和泉と跳沢が同時に跳び上がり、その後に貴志部がボールを自分の足に挟んだまま二人の間まで跳ぶ。挟んでいたボールを空中に跳んだまま回転させる。すると、ボールは赤いオーラを纏いだした。赤いオーラを纏ったボールは三人は同時に蹴りだした。

「「「“トライアングルZZ”!!」」」
「!?」

放ったと同時にポーズを決める三人。どこぞの三つ子を思い出すだ、と思ってみるが、そんな状況ではなかった。三国は反応しきれずにあっさりとゴールを許してしまった。

ピ―――ッ!!

「「「!!」」」

《ゴ―――ル!!木戸川清修が追加点!!》

一同唖然。勢いは完全に木戸川の方に持っていかれている。

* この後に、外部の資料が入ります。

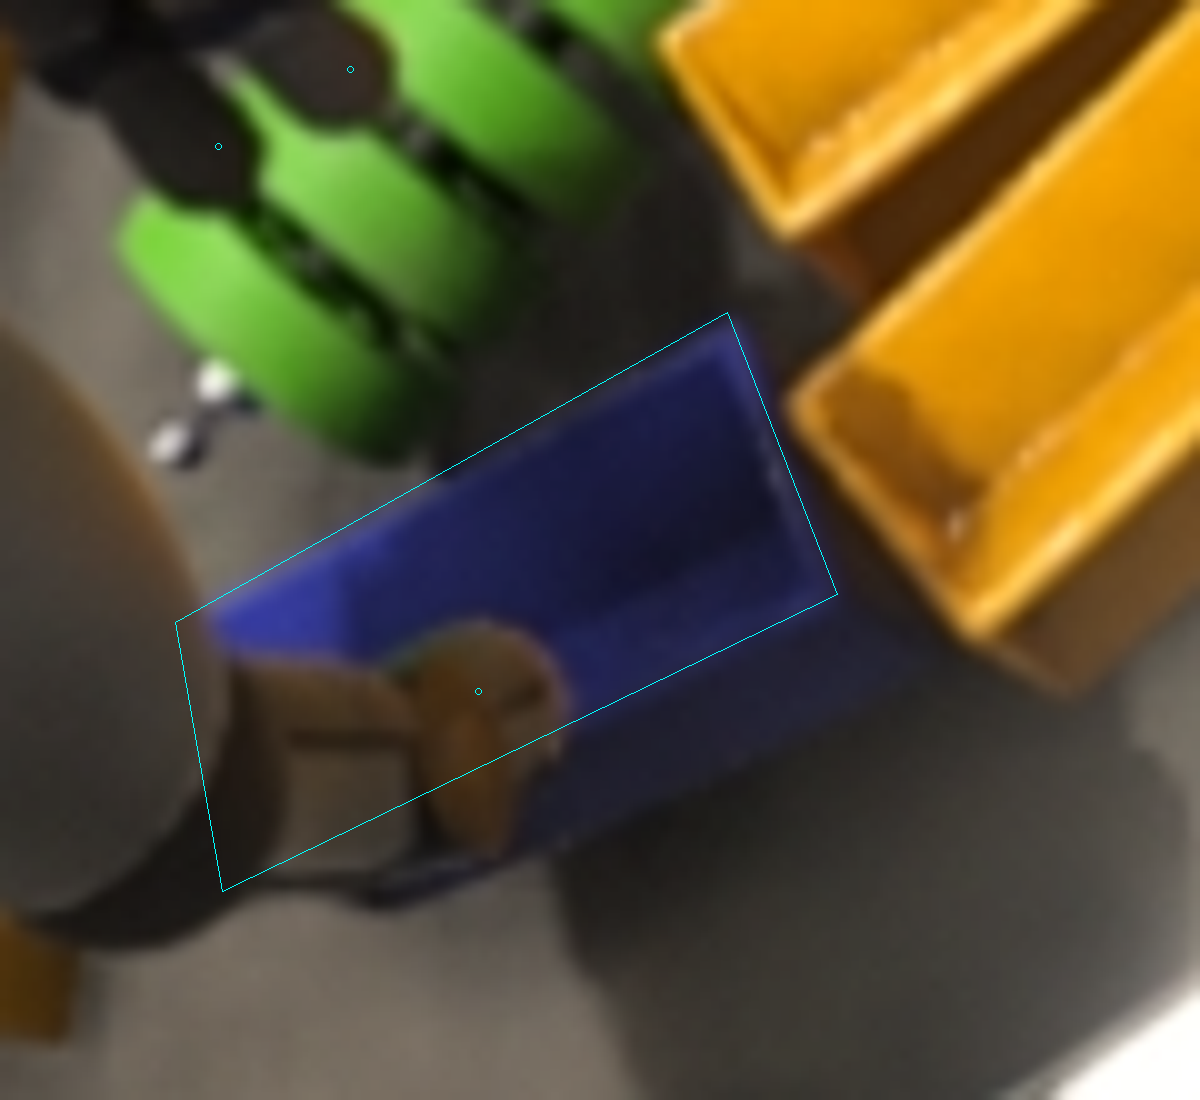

その上、追加点を許してしまったのだ。
追い風は木戸川に向いてしまっている。

ピッピ―――ッ!!

《ここで前半終了のホイッスル!!前半を終わって得点は2-0!!》

「っ…」
『(前半…終わっちゃった…)』

そう、この試合は前半は逃れる事が出来たが、後半は自分が出なければならなくなる。今は自分の事で手一杯。だから、今錦が悔しそうに顔を歪めていた錦ですら気づけない程に。
それくらい、悠那の心拍数は上がってきている。頭が理解してきたと同時に手も震えだす。それが気付かれないようにもう片方の手の上に手を乗せて息を呑んだ。

「よっし、ハーフタイムだハーフタイム」
「……」

おや?どうやらこちらも問題が発生したようだ。